Speaking personally, I confess that more often than not I am turned off by the spiritual teachers associated with the Integral label. I wonder what's up with that, and I do question myself. But the fact remains: most of the "world's leading spiritual teachers" under the aegis of I-I give me an uneasy feeling. (Father Keating is one of the few exceptions). I suppose I am conflicted about this because, for some reason, I keep wanting this to be different; I keep wanting something else to flower in the Integral garden, and perhaps unwisely I am still holding out hope that that will happen.
I agree with all of you 100%. What William has said, is what I've been thinking and sensing, specially going to the 2010 ITC and meeting some of these folks. My real pleasure and inspiration was to meet some of you.
I've always said that for me Ken Wilber was an amazing theoretician, but that his endeavour to embody it on a physical level seems mostly shallow to me.
Gafni is definitely activating red flags for me and I don't know why, and I don't care in the end.
But I agree that there's something unique in the situation we're witnessing now. I share the excitement, but not the "we must!" part.

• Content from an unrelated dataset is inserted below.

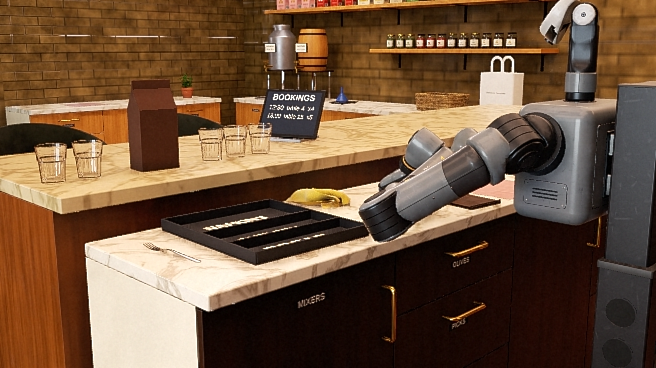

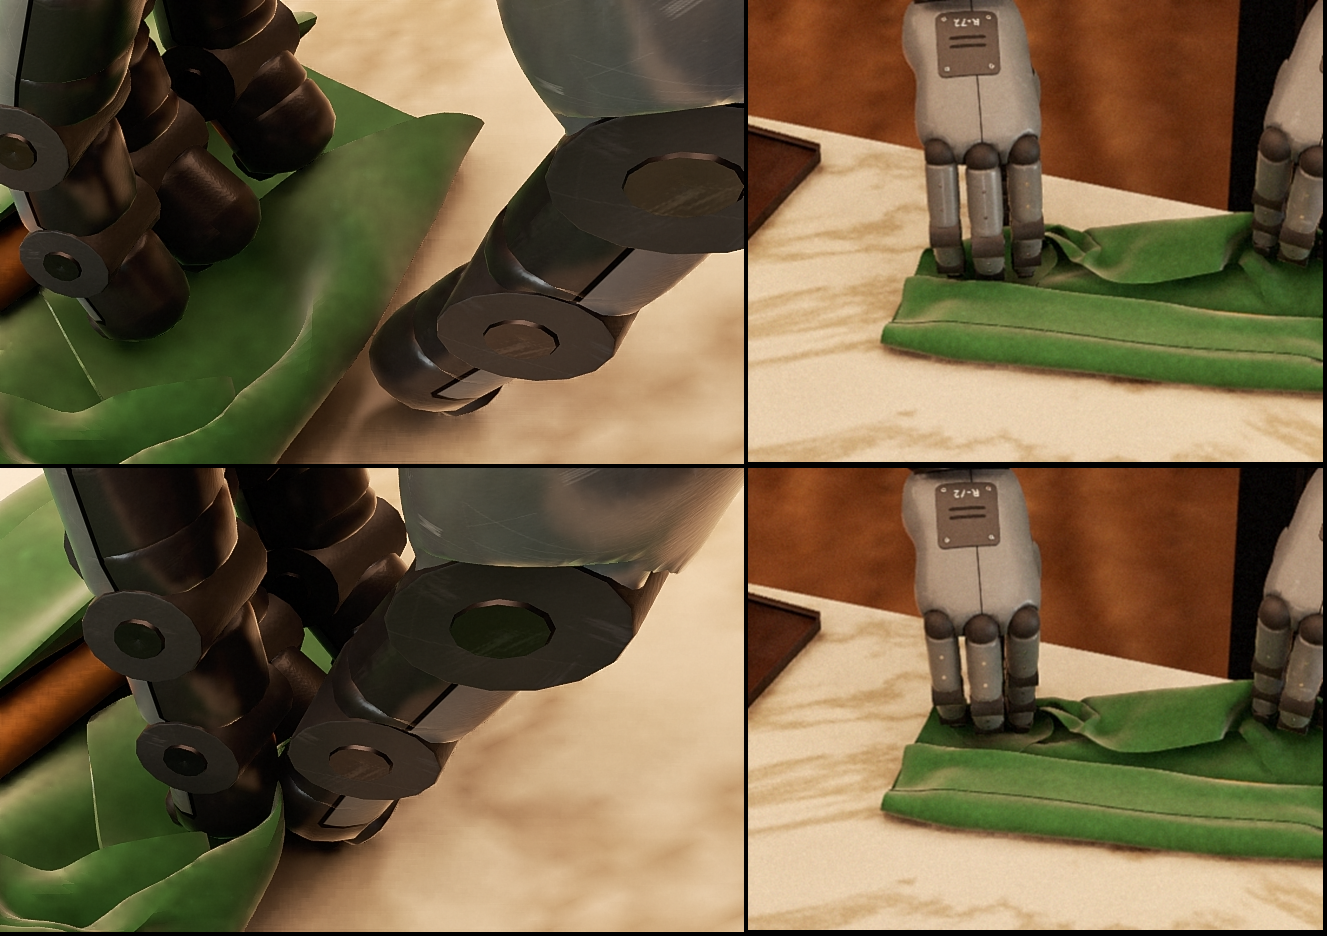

As for for the idea of a world spirituality I tend to disagree. I sense a lot of fascism creeping up all around the world and most of the uniformisation I see at the moment - which is more legal, political, viral, or economical - feels more like a limitation of my own freedom.
On the other hand, there also seems to be some beautifull and simple endeavour springing up. There caracteristic feels at the moment to be very practical, not very mental and certainly spiritualy undefined.
So this leads me to say that I sense and hope that we're more going towards a situation were we will drop for good any spirituality. Or more precisely, we will drop the word "spirituality". And I also think we will let go the desire to create, control and teach an over-arching spirituality.
What I'm refering to is this experience that when we embody or integrate presence, who can say what spirituality is? The whole thing is. It's all disolved basically. The word spirituality becomes obsolete as all endeavour to create something for everybody
So I'm for the end of seminars, teachers, therapists and healers of all sorts and all this sometime nonsense. But I'm for human gatherings, based on practical and creative approach to the simple but complex problems we face. We have developped emtional tools, group dynamics tool, scientifique tools and many more.
Basically, I think thhat Gafni and the II bunch ought to stop their show and start cultivating some carots and potatoes and relax a bit - although they might still find a way to grow "integral carots" and trade mark them!
So I totally disagree with Gafni's words that "a World Spirituality is utterly possible and utterly necessary". Vivekananda said once that he'd be happy when there will be as many churches as human beings. Basically this amounts at the dissolution of the concept itself.